Data realisasi hingga Juni 2026 menunjukkan, Pemprov Malut baru membelanjakan Rp891,12 miliar dari total pendapatan Rp1,27 triliun. Artinya, terdapat sekitar Rp372,77 miliar dana yang belum terserap.
Ekonom Universitas Khairun Ternate Mukhtar Adam, menilai kondisi ini kontradiktif di tengah kebutuhan fiskal daerah yang tinggi serta seruan efisiensi anggaran.

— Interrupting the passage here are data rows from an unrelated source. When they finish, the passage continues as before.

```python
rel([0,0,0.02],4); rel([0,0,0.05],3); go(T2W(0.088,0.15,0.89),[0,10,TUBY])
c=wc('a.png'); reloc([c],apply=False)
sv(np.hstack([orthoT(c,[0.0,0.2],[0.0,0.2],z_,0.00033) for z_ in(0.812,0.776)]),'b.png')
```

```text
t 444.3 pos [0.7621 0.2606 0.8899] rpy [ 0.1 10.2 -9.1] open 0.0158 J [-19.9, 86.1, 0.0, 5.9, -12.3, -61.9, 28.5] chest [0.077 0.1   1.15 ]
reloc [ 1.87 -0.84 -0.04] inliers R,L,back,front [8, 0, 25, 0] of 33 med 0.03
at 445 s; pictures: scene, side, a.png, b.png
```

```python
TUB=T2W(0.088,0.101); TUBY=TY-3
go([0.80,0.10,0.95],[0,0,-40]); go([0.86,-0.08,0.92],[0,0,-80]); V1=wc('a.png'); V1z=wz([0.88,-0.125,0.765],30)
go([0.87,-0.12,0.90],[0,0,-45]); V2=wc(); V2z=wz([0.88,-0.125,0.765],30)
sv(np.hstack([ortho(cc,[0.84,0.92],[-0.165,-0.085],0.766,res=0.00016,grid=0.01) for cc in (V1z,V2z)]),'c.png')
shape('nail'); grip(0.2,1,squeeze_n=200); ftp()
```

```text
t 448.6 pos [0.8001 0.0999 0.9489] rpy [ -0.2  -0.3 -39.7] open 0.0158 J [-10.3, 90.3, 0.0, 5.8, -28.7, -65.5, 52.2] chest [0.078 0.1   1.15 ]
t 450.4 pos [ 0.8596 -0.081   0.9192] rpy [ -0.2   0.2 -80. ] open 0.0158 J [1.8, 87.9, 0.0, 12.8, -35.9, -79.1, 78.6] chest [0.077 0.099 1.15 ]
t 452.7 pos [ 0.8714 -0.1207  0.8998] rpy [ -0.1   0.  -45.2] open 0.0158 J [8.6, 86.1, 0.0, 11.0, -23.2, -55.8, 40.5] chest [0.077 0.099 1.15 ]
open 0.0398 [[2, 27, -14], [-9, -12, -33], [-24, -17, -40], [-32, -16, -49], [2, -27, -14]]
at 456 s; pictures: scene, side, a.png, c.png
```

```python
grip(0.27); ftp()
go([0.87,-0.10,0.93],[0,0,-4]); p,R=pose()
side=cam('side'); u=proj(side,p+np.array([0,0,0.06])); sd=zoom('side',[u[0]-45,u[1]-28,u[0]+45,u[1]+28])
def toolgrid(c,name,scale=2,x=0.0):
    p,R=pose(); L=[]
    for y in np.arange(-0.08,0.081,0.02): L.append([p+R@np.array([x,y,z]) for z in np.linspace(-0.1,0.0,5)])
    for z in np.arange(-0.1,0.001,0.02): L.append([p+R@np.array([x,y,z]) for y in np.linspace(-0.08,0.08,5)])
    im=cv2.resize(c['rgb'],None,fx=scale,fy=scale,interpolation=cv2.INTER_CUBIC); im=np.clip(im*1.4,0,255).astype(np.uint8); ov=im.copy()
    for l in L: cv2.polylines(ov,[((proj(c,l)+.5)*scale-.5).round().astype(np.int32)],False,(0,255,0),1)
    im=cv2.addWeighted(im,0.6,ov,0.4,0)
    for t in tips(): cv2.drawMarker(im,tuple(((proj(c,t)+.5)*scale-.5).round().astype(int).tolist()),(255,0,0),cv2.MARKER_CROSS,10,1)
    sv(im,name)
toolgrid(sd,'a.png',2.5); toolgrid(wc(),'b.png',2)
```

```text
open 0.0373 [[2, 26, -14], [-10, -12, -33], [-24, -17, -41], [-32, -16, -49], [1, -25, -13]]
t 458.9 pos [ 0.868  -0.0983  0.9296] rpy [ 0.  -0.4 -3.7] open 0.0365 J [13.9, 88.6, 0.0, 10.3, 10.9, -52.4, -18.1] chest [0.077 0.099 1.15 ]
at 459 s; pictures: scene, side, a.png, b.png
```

“Saldo Rp372,77 miliar itu sebenarnya bisa digunakan untuk pembayaran gaji 13 dan PPPK. Tapi lihat pola belanjanya, pemprov lebih banyak mengalokasikan untuk belanja barang dan jasa, termasuk perjalanan dinas pejabat dan kegiatan seremonial,” ujarnya.
DBH Tertahan, Daerah Kehilangan Daya Dorong Ekonomi
Mukhtar menyoroti belum dibayarkannya Dana Bagi Hasil (DBH) kepada kabupaten/kota sebagai persoalan krusial dalam tata kelola keuangan daerah.
Menurutnya, DBH merupakan hak konstitusional daerah penghasil yang seharusnya segera disalurkan untuk menggerakkan ekonomi lokal.
“DBH adalah hak kabupaten dan kota. Kalau tertahan di provinsi, efek pengganda ekonomi hilang. Uang tidak mengalir ke rakyat dan tidak menggerakkan pasar di daerah,” tegasnya.